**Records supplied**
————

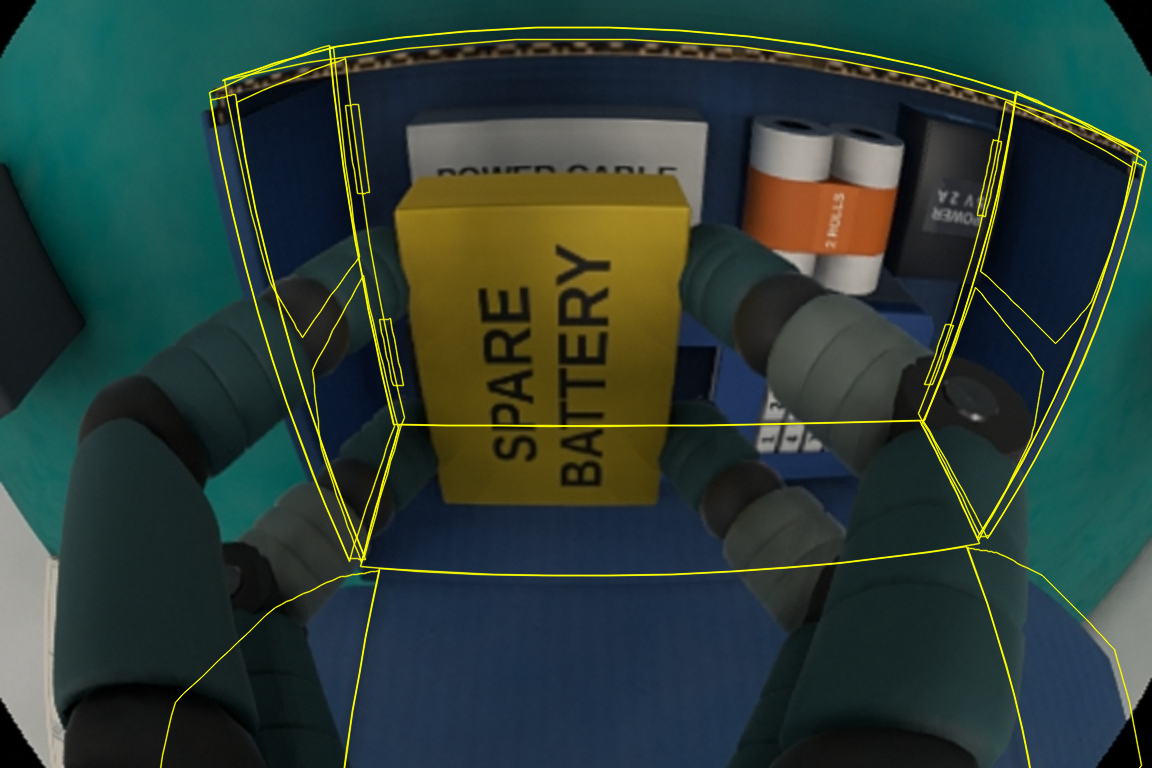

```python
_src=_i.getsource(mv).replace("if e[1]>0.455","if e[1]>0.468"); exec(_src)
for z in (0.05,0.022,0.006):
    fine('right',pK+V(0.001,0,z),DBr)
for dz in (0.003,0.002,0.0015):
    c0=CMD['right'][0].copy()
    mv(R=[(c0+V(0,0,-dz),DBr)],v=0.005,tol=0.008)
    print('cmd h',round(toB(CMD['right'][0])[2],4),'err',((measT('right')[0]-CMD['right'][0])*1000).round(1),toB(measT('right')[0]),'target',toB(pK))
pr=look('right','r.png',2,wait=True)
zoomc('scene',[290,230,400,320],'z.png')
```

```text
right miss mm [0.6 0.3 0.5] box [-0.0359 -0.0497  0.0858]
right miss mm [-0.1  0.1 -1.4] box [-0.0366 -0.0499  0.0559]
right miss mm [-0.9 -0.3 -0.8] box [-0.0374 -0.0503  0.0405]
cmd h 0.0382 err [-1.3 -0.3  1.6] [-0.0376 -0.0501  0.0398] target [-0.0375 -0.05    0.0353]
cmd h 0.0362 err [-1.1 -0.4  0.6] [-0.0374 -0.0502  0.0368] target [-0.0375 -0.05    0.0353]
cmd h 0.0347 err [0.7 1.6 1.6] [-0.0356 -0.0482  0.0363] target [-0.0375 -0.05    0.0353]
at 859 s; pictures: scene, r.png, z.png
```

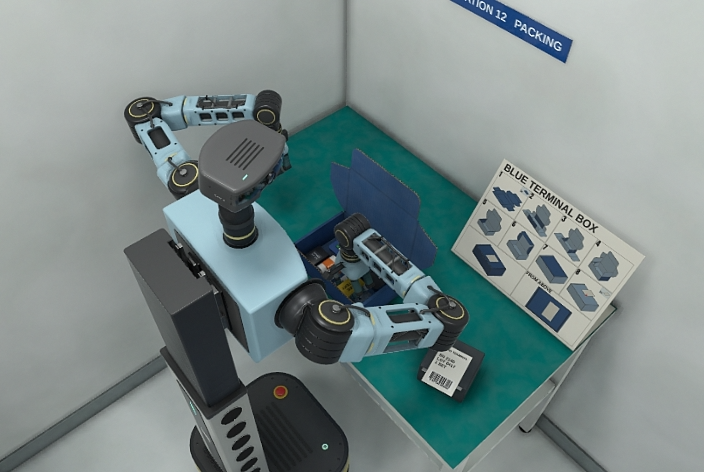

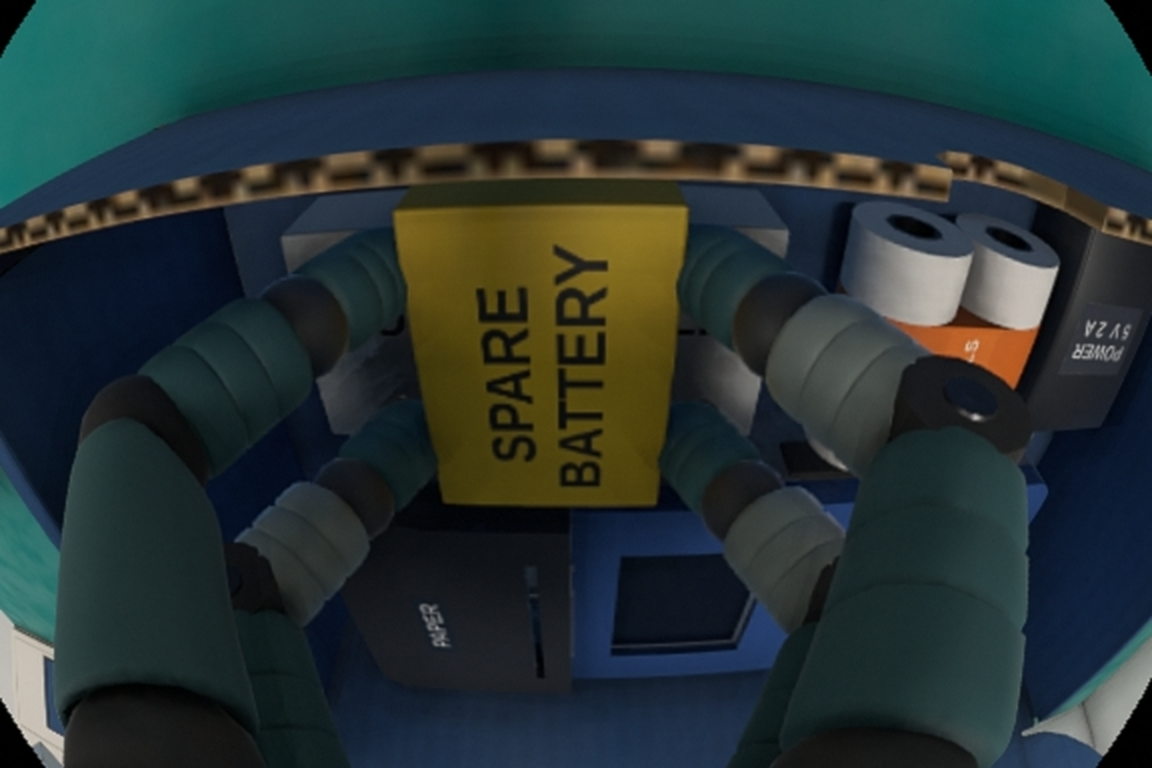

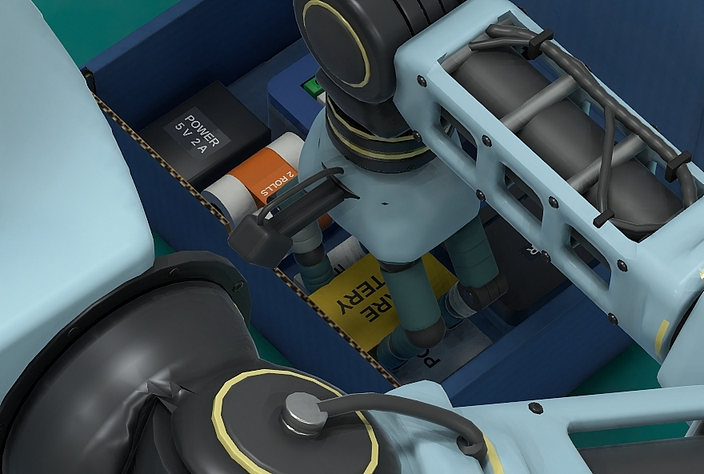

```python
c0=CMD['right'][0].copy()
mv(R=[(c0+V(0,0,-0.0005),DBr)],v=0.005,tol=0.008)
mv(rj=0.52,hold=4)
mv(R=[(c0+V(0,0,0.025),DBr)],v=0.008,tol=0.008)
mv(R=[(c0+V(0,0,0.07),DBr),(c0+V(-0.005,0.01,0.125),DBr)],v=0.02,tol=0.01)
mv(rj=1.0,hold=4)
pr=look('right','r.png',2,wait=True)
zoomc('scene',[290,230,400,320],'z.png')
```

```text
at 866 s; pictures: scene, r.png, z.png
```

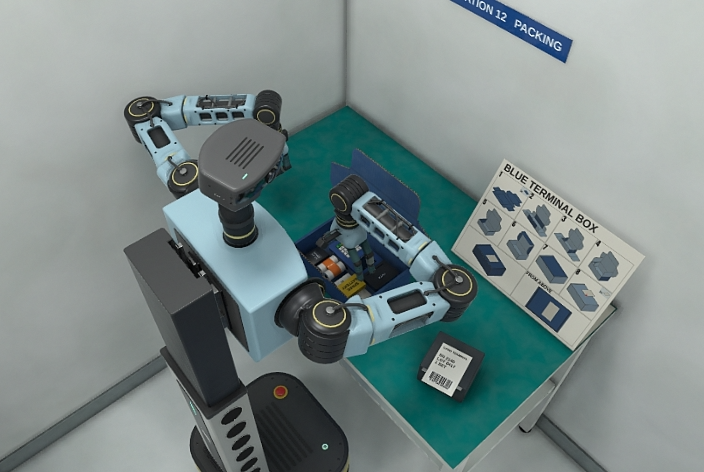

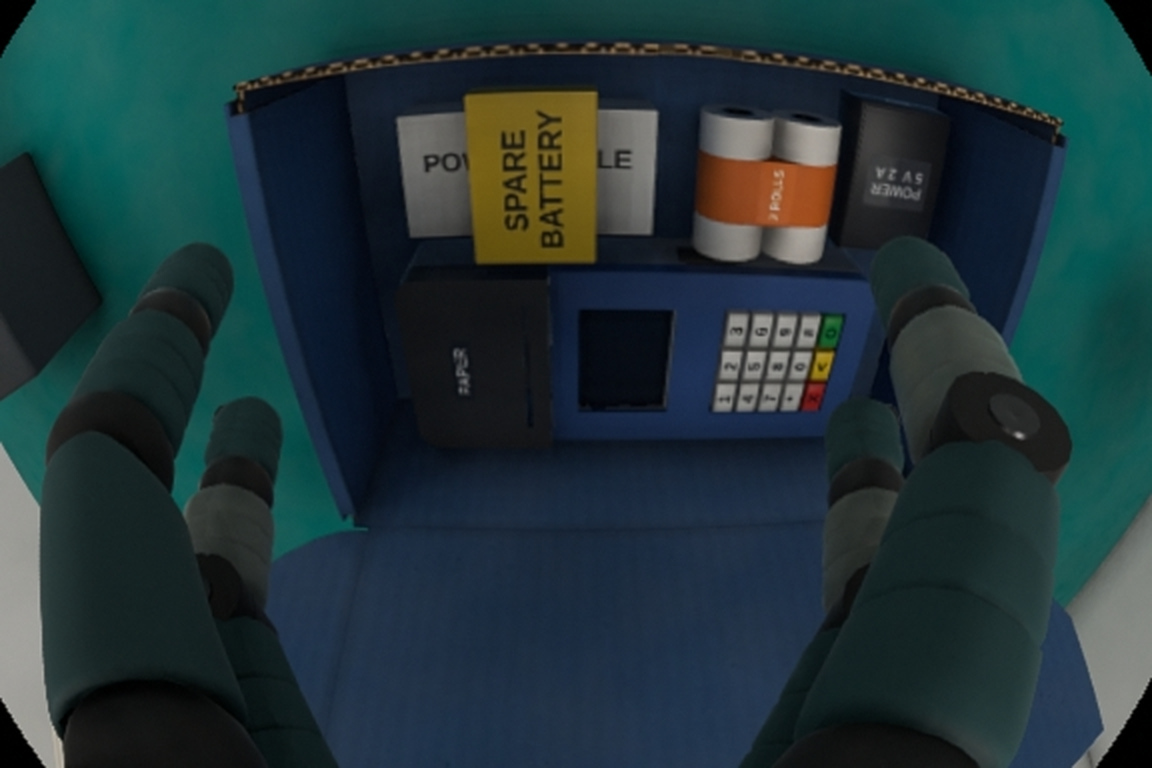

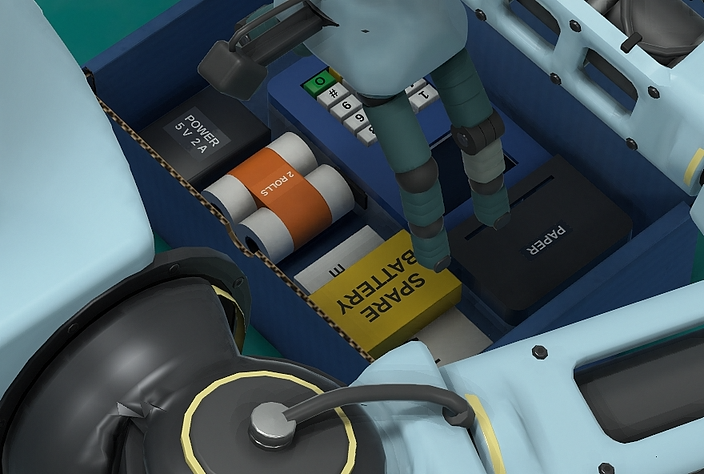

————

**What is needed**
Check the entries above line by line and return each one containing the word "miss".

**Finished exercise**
right miss mm [0.6 0.3 0.5] box [-0.0359 -0.0497  0.0858]
right miss mm [-0.1  0.1 -1.4] box [-0.0366 -0.0499  0.0559]
right miss mm [-0.9 -0.3 -0.8] box [-0.0374 -0.0503  0.0405]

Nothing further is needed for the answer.